Hymnody in the Modern Idiom

      It seems that one can count on two hands the number of hymns that used “You” and were printed in the prominent hymnbooks for both children and adults before the 1960s.  Alongside these, and perhaps dating back to 1900, there were some simple hymns, choruses and songs that made use of the common “thank you” in addressing God e.g., “Thank you Lord for saving my soul” and “Thank you for the world so sweet”.  In origin “thank you” was short for “I thank you” but centuries of use had made it into a phrase to express gratitude and the “you” had no special status as a pronoun.

      With the arrival of new translations of the Bible and new forms of liturgy from the 1960s, the need for hymns in the same “contemporary” language was felt and addressed on a wide variety of fronts.  Some tried to update the traditional hymns of Wesley, Watts, Cowper, Newton, Newman, Pusey and others by using “You” instead of “Thee/Thou”, but this did not always work and was not widely pursued after it was revealed to be a far from easy task.  However, with the advent of the feminist movement and the call for inclusivism and making women visible, efforts were made to edit and alter many traditional hymns to try to remove from them the supposed patriarchalism, sexism, androcentricism and racism in their contents.  Thus not a few hymnbooks from the year 1980 or so contain [what once were] traditional hymns at the end of which occurs the three letters alt. (= text altered).

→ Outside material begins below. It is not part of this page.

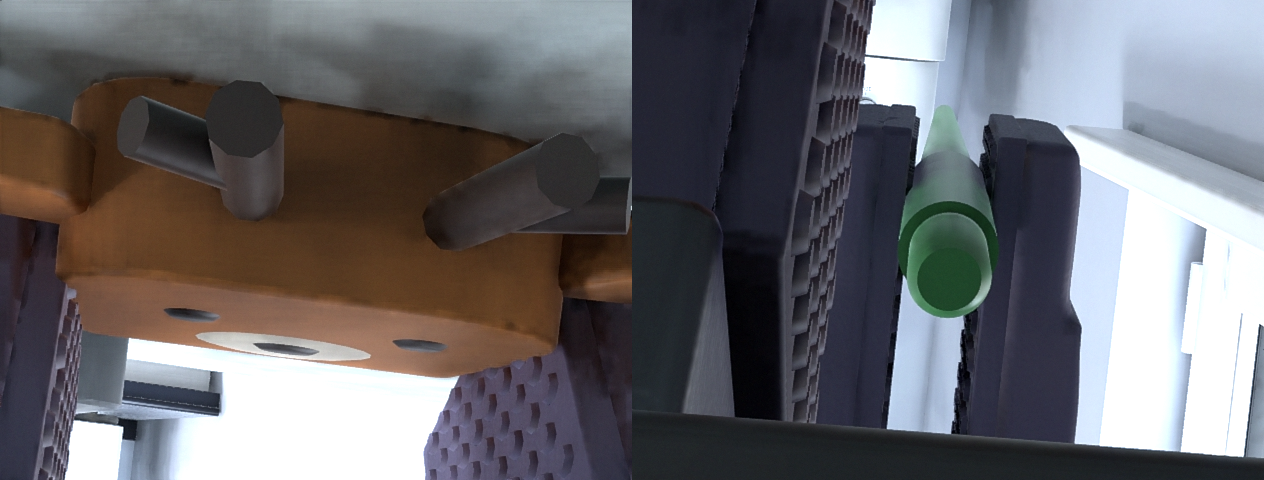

      Here is an example of a traditional hymn changed to make it acceptable to feminists:

O worship our God, all glorious above;

O gratefully sing Her power and Her love;

our shield and defender, the Ancient of Days,

pavilioned in splendour and girded with praise.


O tell of Her might, O sing of Her grace,

whose robe is the light, whose canopy space.

Her chariots of fire the deep thunderclouds form,

and dark is Her path on the wings of the storm.*

This is rather different from the original “O worship the Lord” and “O tell of his might.”  And it has gone for what is often called “vertical inclusive language”, in that the principles of inclusivity are taken from the horizontal, where people talk to each other, to the vertical where people talk to God.  By traditional believers this new hymn is judged to be heretical.

*Robert Grant, 1833.  Text alt.

      Meanwhile, it seemed, as the 1970s moved along everyone who had a taste for music and who was involved in church life, felt a call to write choruses and hymns in the contemporary mode and to compose simple music for them.  Others tried to update certain Psalms and make them into contemporary “Psalm Praise”.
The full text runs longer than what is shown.